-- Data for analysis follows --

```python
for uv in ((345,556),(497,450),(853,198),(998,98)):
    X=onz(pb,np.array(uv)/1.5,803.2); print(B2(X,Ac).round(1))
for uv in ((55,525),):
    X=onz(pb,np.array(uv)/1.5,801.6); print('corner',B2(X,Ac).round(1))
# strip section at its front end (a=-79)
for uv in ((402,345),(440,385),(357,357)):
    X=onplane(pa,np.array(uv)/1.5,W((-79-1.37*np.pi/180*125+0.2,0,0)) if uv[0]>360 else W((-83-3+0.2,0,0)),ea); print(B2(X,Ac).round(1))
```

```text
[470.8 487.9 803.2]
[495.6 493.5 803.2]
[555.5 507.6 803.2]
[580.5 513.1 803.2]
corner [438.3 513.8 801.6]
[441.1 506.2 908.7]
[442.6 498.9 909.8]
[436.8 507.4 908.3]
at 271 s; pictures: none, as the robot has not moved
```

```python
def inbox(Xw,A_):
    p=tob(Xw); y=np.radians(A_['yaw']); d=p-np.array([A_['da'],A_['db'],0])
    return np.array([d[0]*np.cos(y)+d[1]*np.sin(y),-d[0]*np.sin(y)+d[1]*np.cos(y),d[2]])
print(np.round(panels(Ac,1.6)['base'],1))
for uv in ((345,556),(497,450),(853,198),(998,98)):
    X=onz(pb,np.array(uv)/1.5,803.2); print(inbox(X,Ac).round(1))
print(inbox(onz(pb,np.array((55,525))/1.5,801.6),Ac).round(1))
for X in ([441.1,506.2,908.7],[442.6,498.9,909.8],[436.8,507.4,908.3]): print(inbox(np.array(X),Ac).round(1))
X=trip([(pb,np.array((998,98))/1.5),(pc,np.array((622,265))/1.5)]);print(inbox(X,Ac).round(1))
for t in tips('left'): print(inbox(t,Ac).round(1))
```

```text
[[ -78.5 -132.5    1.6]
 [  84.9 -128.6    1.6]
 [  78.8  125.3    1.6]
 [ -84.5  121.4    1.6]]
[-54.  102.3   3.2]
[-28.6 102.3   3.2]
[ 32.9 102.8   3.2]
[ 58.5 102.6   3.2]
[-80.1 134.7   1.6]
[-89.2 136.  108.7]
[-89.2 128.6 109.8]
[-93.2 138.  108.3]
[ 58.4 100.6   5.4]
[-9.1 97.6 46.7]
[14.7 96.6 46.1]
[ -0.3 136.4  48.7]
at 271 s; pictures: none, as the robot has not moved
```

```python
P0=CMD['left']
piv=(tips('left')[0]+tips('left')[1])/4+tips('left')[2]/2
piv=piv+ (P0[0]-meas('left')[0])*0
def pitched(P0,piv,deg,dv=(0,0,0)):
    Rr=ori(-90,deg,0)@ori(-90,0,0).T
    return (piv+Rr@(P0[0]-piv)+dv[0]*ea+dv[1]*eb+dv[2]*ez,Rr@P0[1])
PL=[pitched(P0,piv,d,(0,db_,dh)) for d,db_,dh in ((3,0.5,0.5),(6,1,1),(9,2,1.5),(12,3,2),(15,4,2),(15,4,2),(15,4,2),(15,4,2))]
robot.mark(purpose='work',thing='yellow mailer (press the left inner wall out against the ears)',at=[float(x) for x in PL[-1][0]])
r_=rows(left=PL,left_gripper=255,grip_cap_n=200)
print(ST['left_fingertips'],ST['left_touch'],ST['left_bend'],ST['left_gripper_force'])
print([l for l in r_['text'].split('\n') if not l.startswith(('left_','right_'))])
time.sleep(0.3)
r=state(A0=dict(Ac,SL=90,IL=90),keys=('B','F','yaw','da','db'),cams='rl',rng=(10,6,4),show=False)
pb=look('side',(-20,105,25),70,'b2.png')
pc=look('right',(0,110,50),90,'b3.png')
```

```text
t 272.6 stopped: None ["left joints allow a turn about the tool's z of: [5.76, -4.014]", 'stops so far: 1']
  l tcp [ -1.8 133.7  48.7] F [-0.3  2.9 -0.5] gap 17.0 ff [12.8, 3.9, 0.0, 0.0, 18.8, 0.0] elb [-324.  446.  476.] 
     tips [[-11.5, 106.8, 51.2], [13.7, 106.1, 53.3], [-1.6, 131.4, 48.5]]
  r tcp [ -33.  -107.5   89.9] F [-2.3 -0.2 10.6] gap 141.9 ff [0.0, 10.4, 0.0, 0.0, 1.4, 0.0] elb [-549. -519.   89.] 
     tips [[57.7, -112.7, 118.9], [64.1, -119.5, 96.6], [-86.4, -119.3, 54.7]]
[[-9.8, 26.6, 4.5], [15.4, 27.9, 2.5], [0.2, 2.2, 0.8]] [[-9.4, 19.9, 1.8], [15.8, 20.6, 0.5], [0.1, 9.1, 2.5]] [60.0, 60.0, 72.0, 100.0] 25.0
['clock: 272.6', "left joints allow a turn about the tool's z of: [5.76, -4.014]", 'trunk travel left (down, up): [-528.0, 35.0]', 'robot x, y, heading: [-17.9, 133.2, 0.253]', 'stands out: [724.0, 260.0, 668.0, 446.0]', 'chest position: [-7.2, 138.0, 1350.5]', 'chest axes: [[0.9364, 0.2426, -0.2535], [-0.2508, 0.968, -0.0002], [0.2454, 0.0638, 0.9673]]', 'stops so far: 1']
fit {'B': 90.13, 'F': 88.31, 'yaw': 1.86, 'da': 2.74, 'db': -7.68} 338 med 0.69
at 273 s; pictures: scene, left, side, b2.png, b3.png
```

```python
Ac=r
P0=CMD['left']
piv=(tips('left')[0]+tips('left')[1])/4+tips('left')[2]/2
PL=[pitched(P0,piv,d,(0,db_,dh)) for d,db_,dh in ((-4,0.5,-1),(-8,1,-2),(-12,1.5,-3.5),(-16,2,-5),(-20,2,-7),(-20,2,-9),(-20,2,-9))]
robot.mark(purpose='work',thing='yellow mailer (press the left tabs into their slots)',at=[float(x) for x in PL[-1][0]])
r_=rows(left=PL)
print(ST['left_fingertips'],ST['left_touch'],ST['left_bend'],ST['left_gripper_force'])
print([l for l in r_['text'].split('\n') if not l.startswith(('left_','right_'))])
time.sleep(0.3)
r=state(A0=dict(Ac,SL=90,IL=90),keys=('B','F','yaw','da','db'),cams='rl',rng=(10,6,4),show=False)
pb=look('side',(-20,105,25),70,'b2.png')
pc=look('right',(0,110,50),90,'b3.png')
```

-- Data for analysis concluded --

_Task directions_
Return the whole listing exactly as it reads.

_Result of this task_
```python
for uv in ((345,556),(497,450),(853,198),(998,98)):
    X=onz(pb,np.array(uv)/1.5,803.2); print(B2(X,Ac).round(1))
for uv in ((55,525),):
    X=onz(pb,np.array(uv)/1.5,801.6); print('corner',B2(X,Ac).round(1))
# strip section at its front end (a=-79)
for uv in ((402,345),(440,385),(357,357)):
    X=onplane(pa,np.array(uv)/1.5,W((-79-1.37*np.pi/180*125+0.2,0,0)) if uv[0]>360 else W((-83-3+0.2,0,0)),ea); print(B2(X,Ac).round(1))
```

```text
[470.8 487.9 803.2]
[495.6 493.5 803.2]
[555.5 507.6 803.2]
[580.5 513.1 803.2]
corner [438.3 513.8 801.6]
[441.1 506.2 908.7]
[442.6 498.9 909.8]
[436.8 507.4 908.3]
at 271 s; pictures: none, as the robot has not moved
```

```python
def inbox(Xw,A_):
    p=tob(Xw); y=np.radians(A_['yaw']); d=p-np.array([A_['da'],A_['db'],0])
    return np.array([d[0]*np.cos(y)+d[1]*np.sin(y),-d[0]*np.sin(y)+d[1]*np.cos(y),d[2]])
print(np.round(panels(Ac,1.6)['base'],1))
for uv in ((345,556),(497,450),(853,198),(998,98)):
    X=onz(pb,np.array(uv)/1.5,803.2); print(inbox(X,Ac).round(1))
print(inbox(onz(pb,np.array((55,525))/1.5,801.6),Ac).round(1))
for X in ([441.1,506.2,908.7],[442.6,498.9,909.8],[436.8,507.4,908.3]): print(inbox(np.array(X),Ac).round(1))
X=trip([(pb,np.array((998,98))/1.5),(pc,np.array((622,265))/1.5)]);print(inbox(X,Ac).round(1))
for t in tips('left'): print(inbox(t,Ac).round(1))
```

```text
[[ -78.5 -132.5    1.6]
 [  84.9 -128.6    1.6]
 [  78.8  125.3    1.6]
 [ -84.5  121.4    1.6]]
[-54.  102.3   3.2]
[-28.6 102.3   3.2]
[ 32.9 102.8   3.2]
[ 58.5 102.6   3.2]
[-80.1 134.7   1.6]
[-89.2 136.  108.7]
[-89.2 128.6 109.8]
[-93.2 138.  108.3]
[ 58.4 100.6   5.4]
[-9.1 97.6 46.7]
[14.7 96.6 46.1]
[ -0.3 136.4  48.7]
at 271 s; pictures: none, as the robot has not moved
```

```python
P0=CMD['left']
piv=(tips('left')[0]+tips('left')[1])/4+tips('left')[2]/2
piv=piv+ (P0[0]-meas('left')[0])*0
def pitched(P0,piv,deg,dv=(0,0,0)):
    Rr=ori(-90,deg,0)@ori(-90,0,0).T
    return (piv+Rr@(P0[0]-piv)+dv[0]*ea+dv[1]*eb+dv[2]*ez,Rr@P0[1])
PL=[pitched(P0,piv,d,(0,db_,dh)) for d,db_,dh in ((3,0.5,0.5),(6,1,1),(9,2,1.5),(12,3,2),(15,4,2),(15,4,2),(15,4,2),(15,4,2))]
robot.mark(purpose='work',thing='yellow mailer (press the left inner wall out against the ears)',at=[float(x) for x in PL[-1][0]])
r_=rows(left=PL,left_gripper=255,grip_cap_n=200)
print(ST['left_fingertips'],ST['left_touch'],ST['left_bend'],ST['left_gripper_force'])
print([l for l in r_['text'].split('\n') if not l.startswith(('left_','right_'))])
time.sleep(0.3)
r=state(A0=dict(Ac,SL=90,IL=90),keys=('B','F','yaw','da','db'),cams='rl',rng=(10,6,4),show=False)
pb=look('side',(-20,105,25),70,'b2.png')
pc=look('right',(0,110,50),90,'b3.png')
```

```text
t 272.6 stopped: None ["left joints allow a turn about the tool's z of: [5.76, -4.014]", 'stops so far: 1']
  l tcp [ -1.8 133.7  48.7] F [-0.3  2.9 -0.5] gap 17.0 ff [12.8, 3.9, 0.0, 0.0, 18.8, 0.0] elb [-324.  446.  476.] 
     tips [[-11.5, 106.8, 51.2], [13.7, 106.1, 53.3], [-1.6, 131.4, 48.5]]
  r tcp [ -33.  -107.5   89.9] F [-2.3 -0.2 10.6] gap 141.9 ff [0.0, 10.4, 0.0, 0.0, 1.4, 0.0] elb [-549. -519.   89.] 
     tips [[57.7, -112.7, 118.9], [64.1, -119.5, 96.6], [-86.4, -119.3, 54.7]]
[[-9.8, 26.6, 4.5], [15.4, 27.9, 2.5], [0.2, 2.2, 0.8]] [[-9.4, 19.9, 1.8], [15.8, 20.6, 0.5], [0.1, 9.1, 2.5]] [60.0, 60.0, 72.0, 100.0] 25.0
['clock: 272.6', "left joints allow a turn about the tool's z of: [5.76, -4.014]", 'trunk travel left (down, up): [-528.0, 35.0]', 'robot x, y, heading: [-17.9, 133.2, 0.253]', 'stands out: [724.0, 260.0, 668.0, 446.0]', 'chest position: [-7.2, 138.0, 1350.5]', 'chest axes: [[0.9364, 0.2426, -0.2535], [-0.2508, 0.968, -0.0002], [0.2454, 0.0638, 0.9673]]', 'stops so far: 1']
fit {'B': 90.13, 'F': 88.31, 'yaw': 1.86, 'da': 2.74, 'db': -7.68} 338 med 0.69
at 273 s; pictures: scene, left, side, b2.png, b3.png
```

```python
Ac=r
P0=CMD['left']
piv=(tips('left')[0]+tips('left')[1])/4+tips('left')[2]/2
PL=[pitched(P0,piv,d,(0,db_,dh)) for d,db_,dh in ((-4,0.5,-1),(-8,1,-2),(-12,1.5,-3.5),(-16,2,-5),(-20,2,-7),(-20,2,-9),(-20,2,-9))]
robot.mark(purpose='work',thing='yellow mailer (press the left tabs into their slots)',at=[float(x) for x in PL[-1][0]])
r_=rows(left=PL)
print(ST['left_fingertips'],ST['left_touch'],ST['left_bend'],ST['left_gripper_force'])
print([l for l in r_['text'].split('\n') if not l.startswith(('left_','right_'))])
time.sleep(0.3)
r=state(A0=dict(Ac,SL=90,IL=90),keys=('B','F','yaw','da','db'),cams='rl',rng=(10,6,4),show=False)
pb=look('side',(-20,105,25),70,'b2.png')
pc=look('right',(0,110,50),90,'b3.png')
```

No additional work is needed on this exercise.